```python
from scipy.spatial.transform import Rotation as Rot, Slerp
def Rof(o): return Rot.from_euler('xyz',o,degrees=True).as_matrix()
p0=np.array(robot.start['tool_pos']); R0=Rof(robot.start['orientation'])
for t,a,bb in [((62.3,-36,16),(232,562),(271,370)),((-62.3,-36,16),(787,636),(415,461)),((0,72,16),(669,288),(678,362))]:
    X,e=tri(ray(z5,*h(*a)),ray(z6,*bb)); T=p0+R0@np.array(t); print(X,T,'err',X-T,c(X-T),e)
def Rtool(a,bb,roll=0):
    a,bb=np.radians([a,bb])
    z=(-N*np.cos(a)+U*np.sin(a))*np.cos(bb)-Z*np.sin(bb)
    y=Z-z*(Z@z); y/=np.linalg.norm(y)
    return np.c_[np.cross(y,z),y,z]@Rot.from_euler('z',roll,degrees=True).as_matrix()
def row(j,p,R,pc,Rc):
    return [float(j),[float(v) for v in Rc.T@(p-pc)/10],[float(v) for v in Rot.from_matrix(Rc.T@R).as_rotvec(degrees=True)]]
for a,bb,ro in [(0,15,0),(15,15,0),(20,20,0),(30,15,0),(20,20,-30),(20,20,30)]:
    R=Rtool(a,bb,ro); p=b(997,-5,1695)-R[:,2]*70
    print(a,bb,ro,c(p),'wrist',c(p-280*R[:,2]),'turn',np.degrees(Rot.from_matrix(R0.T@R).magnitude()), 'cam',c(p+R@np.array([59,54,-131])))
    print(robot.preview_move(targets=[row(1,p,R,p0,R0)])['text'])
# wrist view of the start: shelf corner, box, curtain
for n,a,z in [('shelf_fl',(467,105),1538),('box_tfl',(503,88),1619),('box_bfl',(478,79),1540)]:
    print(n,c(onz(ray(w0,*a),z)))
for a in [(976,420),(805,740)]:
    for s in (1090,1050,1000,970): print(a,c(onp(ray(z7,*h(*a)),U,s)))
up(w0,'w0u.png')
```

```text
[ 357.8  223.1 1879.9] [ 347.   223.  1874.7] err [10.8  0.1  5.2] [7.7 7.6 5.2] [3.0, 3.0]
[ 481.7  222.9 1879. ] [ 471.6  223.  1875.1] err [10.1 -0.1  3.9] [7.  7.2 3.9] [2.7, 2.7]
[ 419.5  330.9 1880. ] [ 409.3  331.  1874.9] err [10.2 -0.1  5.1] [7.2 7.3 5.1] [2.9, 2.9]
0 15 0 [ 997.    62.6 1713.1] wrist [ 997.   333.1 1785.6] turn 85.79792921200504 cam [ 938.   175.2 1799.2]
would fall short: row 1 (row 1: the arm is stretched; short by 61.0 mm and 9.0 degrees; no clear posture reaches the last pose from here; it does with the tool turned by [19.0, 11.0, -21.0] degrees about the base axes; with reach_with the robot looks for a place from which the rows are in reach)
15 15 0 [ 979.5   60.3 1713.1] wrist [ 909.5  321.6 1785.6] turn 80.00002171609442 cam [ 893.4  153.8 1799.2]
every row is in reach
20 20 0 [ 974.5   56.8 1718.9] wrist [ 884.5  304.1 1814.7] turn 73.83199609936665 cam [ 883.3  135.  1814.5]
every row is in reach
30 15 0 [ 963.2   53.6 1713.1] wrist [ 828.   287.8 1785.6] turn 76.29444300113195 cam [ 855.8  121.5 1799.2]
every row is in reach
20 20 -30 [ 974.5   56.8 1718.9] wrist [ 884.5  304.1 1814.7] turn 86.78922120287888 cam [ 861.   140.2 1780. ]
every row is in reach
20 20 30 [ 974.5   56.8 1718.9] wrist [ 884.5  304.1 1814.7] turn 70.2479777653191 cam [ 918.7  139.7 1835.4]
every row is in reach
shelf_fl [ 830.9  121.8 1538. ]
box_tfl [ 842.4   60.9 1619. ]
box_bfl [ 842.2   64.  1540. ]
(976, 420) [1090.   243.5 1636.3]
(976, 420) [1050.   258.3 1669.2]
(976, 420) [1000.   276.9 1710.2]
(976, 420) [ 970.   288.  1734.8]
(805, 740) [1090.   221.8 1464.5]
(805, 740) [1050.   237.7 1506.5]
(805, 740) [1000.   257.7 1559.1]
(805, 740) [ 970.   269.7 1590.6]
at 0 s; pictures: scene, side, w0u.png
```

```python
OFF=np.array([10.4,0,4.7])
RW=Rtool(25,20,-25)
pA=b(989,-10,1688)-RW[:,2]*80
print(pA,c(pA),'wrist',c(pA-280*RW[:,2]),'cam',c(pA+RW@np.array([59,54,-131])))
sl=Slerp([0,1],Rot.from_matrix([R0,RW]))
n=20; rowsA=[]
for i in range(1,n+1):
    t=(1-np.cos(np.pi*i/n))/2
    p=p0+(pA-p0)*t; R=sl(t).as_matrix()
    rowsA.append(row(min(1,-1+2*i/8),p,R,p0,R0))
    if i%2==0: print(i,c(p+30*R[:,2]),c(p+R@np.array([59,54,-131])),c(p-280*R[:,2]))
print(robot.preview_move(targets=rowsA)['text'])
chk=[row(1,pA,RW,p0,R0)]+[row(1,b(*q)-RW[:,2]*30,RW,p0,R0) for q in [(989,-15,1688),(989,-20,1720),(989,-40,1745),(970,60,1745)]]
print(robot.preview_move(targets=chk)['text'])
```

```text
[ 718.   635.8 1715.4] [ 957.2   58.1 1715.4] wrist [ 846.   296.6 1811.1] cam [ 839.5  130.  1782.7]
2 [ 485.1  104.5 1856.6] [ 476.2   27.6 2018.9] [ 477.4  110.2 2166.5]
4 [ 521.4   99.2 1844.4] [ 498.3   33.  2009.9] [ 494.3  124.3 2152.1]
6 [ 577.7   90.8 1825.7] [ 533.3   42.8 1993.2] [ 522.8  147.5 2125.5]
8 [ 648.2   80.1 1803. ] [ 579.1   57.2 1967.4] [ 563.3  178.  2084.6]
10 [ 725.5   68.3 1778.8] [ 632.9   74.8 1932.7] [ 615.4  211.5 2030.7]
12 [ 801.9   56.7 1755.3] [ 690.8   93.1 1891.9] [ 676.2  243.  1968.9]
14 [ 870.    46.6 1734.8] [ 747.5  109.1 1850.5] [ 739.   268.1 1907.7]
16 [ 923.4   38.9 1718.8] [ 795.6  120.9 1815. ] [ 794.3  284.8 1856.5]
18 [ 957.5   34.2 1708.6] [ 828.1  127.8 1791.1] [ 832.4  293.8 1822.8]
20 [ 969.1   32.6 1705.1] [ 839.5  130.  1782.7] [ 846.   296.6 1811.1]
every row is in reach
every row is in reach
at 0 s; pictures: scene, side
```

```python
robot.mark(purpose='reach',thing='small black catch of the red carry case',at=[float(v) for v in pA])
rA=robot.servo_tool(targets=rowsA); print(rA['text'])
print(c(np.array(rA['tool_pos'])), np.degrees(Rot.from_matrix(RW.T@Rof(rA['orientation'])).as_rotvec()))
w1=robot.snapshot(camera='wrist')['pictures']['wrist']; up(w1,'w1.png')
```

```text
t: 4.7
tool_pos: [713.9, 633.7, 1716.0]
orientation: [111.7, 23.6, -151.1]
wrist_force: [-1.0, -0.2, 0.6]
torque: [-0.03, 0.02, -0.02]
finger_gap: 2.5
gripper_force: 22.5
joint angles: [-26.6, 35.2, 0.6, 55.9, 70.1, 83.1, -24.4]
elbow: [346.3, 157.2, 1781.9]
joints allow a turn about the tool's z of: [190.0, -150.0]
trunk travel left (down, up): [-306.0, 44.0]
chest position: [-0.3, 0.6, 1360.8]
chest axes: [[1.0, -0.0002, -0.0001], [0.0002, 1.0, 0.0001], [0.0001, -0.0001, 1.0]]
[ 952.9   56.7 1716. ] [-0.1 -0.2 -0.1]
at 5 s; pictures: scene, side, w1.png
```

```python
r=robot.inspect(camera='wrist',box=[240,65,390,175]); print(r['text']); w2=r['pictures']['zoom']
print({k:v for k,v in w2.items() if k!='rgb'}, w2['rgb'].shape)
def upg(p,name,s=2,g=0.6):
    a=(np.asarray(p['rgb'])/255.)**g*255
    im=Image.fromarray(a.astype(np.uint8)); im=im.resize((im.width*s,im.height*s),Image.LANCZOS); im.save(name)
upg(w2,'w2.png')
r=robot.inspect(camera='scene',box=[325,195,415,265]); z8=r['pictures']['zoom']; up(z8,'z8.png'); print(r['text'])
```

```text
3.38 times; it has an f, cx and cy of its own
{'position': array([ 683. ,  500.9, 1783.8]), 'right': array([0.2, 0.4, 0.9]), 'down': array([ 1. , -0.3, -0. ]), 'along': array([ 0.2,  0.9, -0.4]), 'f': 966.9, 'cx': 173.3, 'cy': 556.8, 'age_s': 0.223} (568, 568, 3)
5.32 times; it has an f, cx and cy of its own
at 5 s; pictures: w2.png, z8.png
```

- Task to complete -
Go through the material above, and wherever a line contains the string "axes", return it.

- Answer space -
would fall short: row 1 (row 1: the arm is stretched; short by 61.0 mm and 9.0 degrees; no clear posture reaches the last pose from here; it does with the tool turned by [19.0, 11.0, -21.0] degrees about the base axes; with reach_with the robot looks for a place from which the rows are in reach)
chest axes: [[1.0, -0.0002, -0.0001], [0.0002, 1.0, 0.0001], [0.0001, -0.0001, 1.0]]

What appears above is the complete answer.